What is the state of German Studies as an academic discipline as we move deeper into the twenty-first century? How does it manifest nationally and globally, what fresh challenges await the discipline and how are Germanists of diverse origins and persuasions responding to such questions? These are big questions and they are posed up front in the opening lines of our volume. They not only go to the heart of the specific legacies of the German language, Germanophone culture and their study in schools and colleges, but they also resonate with wider questions of disciplinary boundaries, of the place of non-Anglophone culture and its study in a global world and even of the value of culture and its study beyond the academy.

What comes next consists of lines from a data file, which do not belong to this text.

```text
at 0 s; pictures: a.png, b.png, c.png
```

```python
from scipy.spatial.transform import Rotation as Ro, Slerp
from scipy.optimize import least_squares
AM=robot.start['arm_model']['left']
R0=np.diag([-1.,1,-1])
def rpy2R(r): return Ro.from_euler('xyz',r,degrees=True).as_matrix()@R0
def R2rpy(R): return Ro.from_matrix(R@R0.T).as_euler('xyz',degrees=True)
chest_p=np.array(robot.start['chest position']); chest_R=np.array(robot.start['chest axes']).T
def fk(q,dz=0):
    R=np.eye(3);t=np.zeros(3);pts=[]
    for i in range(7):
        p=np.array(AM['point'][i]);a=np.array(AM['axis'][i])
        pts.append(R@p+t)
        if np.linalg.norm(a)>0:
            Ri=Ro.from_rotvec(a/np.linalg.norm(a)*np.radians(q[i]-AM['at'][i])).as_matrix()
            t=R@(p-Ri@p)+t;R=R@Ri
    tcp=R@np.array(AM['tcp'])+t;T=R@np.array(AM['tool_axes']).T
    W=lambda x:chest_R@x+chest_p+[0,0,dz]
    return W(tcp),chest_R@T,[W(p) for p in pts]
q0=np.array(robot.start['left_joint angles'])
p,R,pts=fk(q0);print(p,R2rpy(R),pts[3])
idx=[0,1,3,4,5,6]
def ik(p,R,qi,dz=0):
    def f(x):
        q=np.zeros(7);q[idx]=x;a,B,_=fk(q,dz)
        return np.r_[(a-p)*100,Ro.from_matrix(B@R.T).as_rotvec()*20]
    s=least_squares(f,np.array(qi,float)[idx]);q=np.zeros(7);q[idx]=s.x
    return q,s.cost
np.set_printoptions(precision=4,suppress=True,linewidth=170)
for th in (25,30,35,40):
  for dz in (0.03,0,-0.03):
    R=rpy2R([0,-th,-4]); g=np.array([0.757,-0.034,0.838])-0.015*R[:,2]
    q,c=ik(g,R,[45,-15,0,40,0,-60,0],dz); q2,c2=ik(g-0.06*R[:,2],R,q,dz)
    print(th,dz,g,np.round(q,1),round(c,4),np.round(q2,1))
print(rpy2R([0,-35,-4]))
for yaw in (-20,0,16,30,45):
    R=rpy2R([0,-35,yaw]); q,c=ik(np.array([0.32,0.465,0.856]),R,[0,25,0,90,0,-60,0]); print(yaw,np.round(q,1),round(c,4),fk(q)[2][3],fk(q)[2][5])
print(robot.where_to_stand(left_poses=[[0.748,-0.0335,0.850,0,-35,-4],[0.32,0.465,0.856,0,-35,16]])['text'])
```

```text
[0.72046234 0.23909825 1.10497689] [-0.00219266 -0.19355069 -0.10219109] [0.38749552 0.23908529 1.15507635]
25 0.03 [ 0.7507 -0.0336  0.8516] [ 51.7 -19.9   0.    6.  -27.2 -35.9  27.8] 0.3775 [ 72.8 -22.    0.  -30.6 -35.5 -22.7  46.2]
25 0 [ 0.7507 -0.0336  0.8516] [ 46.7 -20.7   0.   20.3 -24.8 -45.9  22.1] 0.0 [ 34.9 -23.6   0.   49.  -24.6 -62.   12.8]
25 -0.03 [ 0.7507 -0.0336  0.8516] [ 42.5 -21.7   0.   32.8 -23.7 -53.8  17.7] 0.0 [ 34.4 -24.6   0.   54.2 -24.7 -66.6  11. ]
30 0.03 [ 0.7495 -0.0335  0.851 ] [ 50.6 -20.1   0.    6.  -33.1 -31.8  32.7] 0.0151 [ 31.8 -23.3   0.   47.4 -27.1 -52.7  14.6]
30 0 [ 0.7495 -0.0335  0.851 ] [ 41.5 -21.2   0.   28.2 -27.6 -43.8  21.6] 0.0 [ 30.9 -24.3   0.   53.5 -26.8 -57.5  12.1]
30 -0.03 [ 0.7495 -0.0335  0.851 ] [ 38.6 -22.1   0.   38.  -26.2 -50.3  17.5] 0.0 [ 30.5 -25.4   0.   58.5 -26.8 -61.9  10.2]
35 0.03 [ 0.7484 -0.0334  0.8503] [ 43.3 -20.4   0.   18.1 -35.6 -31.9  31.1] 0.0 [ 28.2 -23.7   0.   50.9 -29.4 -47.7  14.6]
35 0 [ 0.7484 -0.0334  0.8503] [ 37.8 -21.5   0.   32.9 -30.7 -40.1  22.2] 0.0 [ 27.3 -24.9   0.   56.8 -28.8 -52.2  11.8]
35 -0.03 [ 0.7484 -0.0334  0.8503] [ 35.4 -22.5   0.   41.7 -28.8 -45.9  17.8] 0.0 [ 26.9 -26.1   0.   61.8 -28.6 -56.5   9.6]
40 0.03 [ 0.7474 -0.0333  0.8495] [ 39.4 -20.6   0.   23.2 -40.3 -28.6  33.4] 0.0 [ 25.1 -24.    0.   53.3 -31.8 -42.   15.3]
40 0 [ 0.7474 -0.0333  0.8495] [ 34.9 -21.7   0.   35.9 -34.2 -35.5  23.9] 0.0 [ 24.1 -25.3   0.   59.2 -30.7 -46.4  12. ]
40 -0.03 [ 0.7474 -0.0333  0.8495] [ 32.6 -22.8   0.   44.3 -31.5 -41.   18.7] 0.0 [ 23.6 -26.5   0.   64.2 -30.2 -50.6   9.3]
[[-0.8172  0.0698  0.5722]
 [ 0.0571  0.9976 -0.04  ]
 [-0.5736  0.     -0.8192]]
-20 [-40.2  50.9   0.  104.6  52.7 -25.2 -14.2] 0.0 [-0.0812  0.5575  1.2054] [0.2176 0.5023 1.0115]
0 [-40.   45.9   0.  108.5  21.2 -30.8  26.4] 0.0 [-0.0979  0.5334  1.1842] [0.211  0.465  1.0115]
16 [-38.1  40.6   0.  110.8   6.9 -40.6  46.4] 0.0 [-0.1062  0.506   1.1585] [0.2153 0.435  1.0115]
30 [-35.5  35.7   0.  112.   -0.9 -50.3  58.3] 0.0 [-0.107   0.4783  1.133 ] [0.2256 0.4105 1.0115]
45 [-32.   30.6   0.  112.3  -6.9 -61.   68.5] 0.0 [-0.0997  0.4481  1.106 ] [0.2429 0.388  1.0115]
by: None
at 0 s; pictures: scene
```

This collection has grown, changed, and taken on a global life of its own in the six years we have been working on it. It was born, in part, as a response to a series of events and meetings in the United Kingdom, including a symposium ‘German in the World’, held in London back in the summer of 2014. That event brought together scholars from around the globe in order to respond both to a perceived crisis at the time, the apparent decline of German Studies as a discipline, and the need to redefine German Studies appropriately – a task that was part challenge, part opportunity. Six years on, things look very different. We have seen the backlash against globalization in its many forms, a concomitant rise of nationalist populism, and the growth of alternative right movement ready to bait liberals, academics and the arts in social media forums. Now, more than ever, questions as to the specific value of a culture such as German feel fraught, caught as they are between toxic identitarian narratives on the one hand, and an academy that seems compelled to unravel the fiction of nationhood on the other. The world has changed. So how did we respond and where did our volume end up?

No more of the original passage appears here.